A lot of words, but doesn’t change the fact that capitalism has done more than any other system to lift people out of poverty.
 

muhammad_isa

Veteran Member
So at what point do we get that no more wealth is able to be created?
That is decided by the state (central bank).
If they decide that there is 'too much wealth' in the system (inflationary), they use
monetary policy (usually raise interest rates) to control it.

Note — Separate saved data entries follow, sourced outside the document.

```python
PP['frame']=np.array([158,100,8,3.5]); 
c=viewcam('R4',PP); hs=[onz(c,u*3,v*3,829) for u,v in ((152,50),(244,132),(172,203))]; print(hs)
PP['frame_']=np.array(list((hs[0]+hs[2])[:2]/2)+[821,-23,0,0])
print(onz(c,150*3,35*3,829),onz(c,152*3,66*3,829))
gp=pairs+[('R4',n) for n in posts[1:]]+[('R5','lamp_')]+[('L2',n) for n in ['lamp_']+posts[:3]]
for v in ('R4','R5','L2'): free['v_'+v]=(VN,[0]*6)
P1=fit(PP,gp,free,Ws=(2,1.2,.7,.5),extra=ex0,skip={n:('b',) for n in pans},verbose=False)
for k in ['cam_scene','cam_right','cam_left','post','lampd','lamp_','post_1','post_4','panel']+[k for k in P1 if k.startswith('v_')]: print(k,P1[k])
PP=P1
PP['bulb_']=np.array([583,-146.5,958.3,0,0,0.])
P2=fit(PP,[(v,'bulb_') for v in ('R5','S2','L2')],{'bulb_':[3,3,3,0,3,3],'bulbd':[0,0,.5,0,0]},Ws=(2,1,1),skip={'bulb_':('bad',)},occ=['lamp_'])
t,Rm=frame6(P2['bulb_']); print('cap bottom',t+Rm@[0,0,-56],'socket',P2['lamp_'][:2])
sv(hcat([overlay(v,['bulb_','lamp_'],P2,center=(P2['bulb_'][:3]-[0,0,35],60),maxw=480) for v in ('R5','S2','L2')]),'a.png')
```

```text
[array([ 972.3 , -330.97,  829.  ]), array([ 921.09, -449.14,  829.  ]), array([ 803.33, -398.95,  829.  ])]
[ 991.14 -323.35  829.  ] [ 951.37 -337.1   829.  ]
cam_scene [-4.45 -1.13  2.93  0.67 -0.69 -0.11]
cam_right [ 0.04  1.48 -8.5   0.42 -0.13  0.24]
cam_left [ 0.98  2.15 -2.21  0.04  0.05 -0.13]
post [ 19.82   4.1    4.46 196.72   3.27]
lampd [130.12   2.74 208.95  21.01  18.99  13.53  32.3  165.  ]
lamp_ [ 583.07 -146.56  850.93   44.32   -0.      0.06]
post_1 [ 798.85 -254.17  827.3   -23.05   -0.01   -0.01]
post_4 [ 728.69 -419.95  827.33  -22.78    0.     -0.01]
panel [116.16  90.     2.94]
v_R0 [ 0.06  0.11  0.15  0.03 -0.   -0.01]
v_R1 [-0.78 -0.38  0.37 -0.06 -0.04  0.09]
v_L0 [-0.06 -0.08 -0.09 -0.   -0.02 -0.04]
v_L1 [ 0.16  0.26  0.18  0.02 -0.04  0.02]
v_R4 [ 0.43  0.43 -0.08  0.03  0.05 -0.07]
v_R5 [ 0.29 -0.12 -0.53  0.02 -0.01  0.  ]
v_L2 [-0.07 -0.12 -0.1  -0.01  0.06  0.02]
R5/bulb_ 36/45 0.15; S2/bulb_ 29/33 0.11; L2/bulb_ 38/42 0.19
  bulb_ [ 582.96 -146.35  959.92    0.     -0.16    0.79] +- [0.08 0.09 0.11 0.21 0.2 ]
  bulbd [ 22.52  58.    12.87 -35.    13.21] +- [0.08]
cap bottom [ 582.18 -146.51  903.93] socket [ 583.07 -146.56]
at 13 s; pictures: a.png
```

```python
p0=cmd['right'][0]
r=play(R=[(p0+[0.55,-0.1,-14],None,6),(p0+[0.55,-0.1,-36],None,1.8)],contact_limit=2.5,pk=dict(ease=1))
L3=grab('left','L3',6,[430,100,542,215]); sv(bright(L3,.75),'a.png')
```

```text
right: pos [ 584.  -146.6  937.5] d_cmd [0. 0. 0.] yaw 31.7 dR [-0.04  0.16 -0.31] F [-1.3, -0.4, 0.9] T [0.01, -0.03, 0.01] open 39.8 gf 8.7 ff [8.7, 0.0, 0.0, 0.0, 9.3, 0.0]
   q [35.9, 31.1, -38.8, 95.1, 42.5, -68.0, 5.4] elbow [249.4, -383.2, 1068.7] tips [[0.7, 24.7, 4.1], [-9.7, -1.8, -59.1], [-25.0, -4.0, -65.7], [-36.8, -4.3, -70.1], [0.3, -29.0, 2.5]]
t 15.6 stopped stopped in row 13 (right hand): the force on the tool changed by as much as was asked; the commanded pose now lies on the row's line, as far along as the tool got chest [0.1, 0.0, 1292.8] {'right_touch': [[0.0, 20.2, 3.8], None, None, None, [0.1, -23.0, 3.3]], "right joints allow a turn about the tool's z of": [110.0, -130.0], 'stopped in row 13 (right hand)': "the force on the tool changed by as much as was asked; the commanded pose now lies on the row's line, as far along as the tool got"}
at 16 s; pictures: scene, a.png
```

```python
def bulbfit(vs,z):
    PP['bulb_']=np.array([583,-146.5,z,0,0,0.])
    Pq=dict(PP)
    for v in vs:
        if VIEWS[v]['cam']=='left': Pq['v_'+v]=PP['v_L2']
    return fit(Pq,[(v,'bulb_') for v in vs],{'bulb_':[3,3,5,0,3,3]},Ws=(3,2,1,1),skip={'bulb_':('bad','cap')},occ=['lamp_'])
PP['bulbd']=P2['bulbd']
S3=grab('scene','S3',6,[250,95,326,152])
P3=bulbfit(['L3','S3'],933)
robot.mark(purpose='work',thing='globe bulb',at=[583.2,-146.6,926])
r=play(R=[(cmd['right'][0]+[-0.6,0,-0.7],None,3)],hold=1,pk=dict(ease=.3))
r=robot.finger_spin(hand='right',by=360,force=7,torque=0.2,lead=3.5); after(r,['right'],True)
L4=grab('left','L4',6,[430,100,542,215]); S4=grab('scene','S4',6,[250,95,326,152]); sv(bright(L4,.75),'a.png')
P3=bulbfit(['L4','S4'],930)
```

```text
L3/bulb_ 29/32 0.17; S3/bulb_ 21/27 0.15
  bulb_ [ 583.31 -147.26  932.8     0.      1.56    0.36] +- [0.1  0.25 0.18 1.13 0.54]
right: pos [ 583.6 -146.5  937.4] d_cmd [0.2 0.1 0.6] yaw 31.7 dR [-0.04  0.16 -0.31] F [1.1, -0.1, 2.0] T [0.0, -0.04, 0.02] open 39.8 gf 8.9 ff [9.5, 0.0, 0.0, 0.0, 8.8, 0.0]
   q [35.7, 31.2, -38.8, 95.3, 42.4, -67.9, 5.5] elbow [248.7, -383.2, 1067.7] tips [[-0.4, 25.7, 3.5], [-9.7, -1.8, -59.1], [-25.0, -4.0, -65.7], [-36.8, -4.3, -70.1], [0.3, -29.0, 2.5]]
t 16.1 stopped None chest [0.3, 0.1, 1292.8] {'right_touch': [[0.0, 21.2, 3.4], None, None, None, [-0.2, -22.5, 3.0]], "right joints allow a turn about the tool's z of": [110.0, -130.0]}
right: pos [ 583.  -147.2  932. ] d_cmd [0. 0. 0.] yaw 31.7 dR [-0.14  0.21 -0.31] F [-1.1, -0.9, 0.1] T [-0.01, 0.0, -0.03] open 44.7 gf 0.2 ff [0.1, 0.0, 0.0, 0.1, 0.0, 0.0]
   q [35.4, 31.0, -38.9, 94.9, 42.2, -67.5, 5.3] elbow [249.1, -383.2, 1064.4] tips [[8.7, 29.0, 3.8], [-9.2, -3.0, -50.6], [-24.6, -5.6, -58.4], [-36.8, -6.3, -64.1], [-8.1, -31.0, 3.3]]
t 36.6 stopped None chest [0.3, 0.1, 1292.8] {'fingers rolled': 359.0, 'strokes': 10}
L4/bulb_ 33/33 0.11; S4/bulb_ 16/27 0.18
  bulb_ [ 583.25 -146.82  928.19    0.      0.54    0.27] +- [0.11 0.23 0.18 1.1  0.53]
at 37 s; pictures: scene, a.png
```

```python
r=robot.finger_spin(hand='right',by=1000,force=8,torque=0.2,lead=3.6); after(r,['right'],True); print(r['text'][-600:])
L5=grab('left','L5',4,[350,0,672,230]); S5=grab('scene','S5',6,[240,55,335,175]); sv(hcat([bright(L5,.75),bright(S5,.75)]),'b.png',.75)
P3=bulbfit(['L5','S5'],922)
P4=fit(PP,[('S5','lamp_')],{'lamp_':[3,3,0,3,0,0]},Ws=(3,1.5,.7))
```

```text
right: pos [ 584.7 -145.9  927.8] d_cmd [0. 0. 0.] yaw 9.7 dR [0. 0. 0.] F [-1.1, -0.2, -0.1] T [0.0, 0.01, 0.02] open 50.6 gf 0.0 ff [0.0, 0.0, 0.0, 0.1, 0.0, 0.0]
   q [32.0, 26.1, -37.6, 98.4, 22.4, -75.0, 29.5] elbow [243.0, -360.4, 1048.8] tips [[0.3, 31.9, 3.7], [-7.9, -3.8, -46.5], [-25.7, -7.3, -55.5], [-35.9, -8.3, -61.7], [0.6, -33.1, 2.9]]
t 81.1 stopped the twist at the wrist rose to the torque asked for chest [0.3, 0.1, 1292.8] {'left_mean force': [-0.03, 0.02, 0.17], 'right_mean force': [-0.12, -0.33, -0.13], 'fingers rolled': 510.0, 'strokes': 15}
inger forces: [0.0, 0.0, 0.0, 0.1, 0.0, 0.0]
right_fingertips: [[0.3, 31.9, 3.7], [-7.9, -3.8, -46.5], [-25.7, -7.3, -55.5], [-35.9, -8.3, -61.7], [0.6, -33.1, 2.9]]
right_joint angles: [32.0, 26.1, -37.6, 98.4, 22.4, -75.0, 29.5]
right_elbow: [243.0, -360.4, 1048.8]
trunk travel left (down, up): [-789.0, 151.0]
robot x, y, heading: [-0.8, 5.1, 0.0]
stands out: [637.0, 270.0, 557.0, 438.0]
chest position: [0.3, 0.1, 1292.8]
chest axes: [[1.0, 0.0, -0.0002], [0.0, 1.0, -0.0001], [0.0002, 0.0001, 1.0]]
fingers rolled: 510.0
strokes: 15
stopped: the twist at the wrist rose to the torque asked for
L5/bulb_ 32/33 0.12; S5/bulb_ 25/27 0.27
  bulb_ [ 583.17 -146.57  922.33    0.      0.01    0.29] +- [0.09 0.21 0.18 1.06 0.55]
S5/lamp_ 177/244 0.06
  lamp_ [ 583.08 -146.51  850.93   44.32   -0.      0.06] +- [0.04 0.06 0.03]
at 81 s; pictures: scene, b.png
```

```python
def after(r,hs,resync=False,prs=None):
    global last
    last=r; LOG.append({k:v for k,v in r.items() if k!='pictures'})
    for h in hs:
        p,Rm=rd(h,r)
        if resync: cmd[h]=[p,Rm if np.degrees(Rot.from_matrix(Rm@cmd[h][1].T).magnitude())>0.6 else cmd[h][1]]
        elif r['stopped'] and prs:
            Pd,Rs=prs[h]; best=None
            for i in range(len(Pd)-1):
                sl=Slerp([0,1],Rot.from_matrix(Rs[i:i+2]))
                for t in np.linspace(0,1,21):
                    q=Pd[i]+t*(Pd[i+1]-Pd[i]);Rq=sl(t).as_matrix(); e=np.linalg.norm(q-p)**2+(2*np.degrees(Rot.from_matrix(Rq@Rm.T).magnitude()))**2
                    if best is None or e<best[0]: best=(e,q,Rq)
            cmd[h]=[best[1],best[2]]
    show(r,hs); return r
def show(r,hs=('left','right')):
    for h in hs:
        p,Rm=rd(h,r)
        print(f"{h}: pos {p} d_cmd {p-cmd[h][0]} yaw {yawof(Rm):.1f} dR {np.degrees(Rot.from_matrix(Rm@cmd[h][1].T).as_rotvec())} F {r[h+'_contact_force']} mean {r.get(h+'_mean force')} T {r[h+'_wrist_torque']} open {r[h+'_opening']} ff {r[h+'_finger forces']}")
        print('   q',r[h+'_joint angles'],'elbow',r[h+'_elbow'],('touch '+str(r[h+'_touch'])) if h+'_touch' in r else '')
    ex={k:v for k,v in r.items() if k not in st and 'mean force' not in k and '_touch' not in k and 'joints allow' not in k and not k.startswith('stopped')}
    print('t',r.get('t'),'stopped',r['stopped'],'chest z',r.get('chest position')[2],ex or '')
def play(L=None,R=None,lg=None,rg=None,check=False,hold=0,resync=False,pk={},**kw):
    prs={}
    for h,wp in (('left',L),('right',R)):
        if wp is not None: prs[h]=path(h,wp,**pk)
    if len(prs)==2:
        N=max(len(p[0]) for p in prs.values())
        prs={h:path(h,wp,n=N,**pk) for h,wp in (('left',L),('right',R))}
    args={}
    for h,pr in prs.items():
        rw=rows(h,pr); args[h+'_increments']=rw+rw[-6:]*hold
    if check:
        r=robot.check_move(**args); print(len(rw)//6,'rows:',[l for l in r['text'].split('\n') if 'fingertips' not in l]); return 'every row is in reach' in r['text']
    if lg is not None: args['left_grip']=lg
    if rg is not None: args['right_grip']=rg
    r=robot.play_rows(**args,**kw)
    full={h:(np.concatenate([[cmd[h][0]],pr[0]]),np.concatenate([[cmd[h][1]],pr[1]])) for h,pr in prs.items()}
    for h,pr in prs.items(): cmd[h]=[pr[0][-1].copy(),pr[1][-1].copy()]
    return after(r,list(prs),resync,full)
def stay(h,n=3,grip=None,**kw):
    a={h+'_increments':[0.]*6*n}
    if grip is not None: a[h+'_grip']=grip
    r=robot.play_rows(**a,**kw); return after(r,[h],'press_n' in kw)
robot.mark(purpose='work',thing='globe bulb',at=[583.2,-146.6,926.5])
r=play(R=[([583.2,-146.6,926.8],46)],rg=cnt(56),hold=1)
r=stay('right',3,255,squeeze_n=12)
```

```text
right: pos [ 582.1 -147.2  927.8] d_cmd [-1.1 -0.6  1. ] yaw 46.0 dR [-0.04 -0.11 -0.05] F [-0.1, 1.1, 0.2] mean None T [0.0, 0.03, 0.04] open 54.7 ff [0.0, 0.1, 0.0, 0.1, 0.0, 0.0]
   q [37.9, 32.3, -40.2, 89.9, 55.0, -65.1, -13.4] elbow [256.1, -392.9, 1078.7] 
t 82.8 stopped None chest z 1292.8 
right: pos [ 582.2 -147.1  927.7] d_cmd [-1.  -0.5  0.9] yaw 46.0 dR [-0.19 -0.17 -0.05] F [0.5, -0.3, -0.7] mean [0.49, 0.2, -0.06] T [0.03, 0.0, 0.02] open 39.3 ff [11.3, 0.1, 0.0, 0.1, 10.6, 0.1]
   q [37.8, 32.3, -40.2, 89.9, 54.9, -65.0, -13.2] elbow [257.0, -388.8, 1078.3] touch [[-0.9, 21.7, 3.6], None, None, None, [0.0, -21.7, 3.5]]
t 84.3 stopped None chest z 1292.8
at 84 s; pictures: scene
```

As I've already pointed out, that main feature of capitalism causes inequality .. BY DESIGN.
 

Heyo

Veteran Member
I disagree! There is a company that for a small fee will allow you to name an actual star after your name, or in honor of someone you know. The ability to create wealth is not limited by what is here on Earth.
That is actually destruction of wealth. OK, it is only money, but I could have bought something valuable with it. When I give it to a scam company which has no contact to the IAU, it has lost all its value.
(Not really, the money is still there, but all the resources and energy that went into the scam are now lost for a bit of hot air.)
When money goes from your pocket to my pocket, money has not increased. The wealth has increased because though you have less money, you have an asset that is worth the amount of money you paid for it, thus your wealth remains the same, but mine has increased due to the money you gave me.
Creatio ex nihilo? You think the wealth gets created through the transaction? That thing I bought from you had no value when you had it?